Nanoscale organization in the cell membrane dynamically modulates the biophysics of voltage-gated sodium channels

Precise regulation of ion channel biophysics is an essential life process that governs electrical signaling in excitable tissues. Many ion channels including voltage-gated Na+ channels (NaVs) exist in the membrane as clusters, which show distinct biophysical behavior not predicted by single-channel measurements.
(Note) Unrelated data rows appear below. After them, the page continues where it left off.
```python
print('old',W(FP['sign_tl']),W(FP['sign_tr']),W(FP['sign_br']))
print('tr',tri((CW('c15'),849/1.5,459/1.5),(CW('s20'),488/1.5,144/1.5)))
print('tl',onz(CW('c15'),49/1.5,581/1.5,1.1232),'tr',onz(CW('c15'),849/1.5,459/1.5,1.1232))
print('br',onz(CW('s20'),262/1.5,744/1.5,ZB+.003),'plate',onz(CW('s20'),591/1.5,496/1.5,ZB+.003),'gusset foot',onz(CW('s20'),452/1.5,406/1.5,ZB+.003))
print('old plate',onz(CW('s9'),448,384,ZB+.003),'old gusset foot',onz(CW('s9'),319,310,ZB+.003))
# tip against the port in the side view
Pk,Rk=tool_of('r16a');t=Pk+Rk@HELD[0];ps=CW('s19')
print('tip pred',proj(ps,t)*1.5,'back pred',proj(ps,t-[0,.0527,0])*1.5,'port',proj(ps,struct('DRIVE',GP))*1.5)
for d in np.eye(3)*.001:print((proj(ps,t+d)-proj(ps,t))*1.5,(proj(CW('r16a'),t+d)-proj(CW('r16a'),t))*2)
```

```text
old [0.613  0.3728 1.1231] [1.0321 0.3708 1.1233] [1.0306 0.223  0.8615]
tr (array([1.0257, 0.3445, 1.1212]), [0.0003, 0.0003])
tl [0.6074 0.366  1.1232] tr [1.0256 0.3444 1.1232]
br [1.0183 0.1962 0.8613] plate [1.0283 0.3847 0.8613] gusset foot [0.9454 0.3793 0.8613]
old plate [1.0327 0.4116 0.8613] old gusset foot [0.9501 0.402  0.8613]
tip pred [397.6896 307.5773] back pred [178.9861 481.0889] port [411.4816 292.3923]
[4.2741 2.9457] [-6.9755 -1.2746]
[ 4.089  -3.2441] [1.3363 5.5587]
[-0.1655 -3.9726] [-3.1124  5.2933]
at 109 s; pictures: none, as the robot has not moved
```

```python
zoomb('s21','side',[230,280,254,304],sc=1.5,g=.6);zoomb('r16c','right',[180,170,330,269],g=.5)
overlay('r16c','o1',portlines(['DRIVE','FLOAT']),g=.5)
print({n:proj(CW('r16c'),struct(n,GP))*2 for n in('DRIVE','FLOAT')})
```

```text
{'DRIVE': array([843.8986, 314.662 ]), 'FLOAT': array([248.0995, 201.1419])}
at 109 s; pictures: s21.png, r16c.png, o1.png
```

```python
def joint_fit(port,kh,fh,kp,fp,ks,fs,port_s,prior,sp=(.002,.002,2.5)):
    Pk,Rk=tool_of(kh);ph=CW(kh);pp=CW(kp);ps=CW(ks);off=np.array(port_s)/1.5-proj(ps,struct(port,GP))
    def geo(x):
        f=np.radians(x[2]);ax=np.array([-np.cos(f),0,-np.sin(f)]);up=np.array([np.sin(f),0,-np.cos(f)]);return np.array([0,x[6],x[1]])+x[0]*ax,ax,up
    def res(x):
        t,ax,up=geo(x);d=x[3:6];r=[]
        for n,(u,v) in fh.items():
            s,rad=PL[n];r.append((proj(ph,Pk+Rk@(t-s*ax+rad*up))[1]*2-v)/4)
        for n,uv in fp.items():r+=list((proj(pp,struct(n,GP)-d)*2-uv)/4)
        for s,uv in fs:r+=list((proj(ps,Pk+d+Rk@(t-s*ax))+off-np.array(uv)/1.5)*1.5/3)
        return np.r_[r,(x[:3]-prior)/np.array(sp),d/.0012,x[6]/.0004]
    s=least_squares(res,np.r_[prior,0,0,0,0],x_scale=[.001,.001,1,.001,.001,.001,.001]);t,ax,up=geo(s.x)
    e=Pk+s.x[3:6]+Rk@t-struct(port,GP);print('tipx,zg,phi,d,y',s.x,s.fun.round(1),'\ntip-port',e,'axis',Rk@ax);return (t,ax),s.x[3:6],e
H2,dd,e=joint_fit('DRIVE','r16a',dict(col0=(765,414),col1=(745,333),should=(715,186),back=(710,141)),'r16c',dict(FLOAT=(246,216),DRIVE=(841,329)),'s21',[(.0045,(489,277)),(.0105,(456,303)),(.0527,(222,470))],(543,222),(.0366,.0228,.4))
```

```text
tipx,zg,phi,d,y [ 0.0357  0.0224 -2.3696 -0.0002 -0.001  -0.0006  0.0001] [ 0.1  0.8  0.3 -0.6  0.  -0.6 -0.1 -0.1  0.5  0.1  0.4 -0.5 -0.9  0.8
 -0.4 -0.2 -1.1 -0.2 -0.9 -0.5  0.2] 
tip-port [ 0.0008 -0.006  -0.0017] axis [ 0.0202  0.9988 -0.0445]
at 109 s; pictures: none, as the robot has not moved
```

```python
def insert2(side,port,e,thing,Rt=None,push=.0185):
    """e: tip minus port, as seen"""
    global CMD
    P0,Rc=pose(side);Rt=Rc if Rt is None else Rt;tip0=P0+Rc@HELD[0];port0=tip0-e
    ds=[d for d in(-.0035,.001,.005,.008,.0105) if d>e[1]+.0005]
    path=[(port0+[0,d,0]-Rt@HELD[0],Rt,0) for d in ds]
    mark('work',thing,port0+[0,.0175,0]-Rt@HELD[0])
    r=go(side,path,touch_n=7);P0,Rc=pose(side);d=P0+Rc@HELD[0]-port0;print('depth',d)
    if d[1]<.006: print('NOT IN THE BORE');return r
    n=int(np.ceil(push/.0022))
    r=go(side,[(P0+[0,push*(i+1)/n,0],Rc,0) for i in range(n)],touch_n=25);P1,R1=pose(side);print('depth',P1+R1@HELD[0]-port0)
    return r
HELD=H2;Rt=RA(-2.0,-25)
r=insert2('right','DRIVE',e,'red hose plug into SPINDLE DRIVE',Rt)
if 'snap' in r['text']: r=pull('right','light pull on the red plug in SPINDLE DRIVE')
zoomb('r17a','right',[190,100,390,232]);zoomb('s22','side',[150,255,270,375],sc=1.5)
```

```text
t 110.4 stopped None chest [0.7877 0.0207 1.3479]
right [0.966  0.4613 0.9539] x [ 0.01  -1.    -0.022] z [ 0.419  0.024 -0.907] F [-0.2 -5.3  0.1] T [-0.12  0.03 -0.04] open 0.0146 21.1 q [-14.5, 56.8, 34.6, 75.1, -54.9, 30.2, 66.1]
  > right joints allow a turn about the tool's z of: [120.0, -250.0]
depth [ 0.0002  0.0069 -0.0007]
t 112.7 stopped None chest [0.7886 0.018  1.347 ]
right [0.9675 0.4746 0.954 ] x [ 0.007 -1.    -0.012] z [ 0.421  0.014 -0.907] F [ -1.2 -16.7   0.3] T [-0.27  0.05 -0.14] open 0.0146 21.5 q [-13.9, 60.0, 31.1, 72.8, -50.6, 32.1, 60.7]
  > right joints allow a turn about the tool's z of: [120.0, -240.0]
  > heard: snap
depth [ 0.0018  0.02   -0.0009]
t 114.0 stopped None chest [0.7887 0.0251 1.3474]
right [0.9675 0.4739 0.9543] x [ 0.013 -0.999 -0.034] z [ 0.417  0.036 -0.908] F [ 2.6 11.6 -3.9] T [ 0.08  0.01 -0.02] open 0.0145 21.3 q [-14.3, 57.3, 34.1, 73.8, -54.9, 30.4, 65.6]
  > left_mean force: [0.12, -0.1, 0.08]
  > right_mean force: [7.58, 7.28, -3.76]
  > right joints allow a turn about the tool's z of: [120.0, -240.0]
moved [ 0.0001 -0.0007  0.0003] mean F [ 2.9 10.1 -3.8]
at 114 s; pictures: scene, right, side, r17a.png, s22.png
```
In both heterologous and native systems, we report that single-channel-based predictions significantly overestimated Na+ current (INa) amplitudes from multi-channel clusters. Computational modeling suggested that these observations could reflect interactions between adjacent channels, such as recently reported between NaVs, and identified specific biophysical consequences thereof. This updated model not only accurately predicted behaviors observed from NaV clusters and consequent cellular physiology, but also suggested the possibility that clustered NaVs may respond differently to use-dependent pharmacological agents. Experiments validated the latter prediction and further identified modulation of clustering as a novel approach to correcting macroscopic electrophysiological dysfunction resulting from NaV defects linked to life-threatening arrhythmias and seizures. Thus, our study not only motivates a fundamental revision of how ion channels behave when clustered but also highlights resulting biophysical effects as important considerations for pharmacology and a potential therapeutic target to address human disease.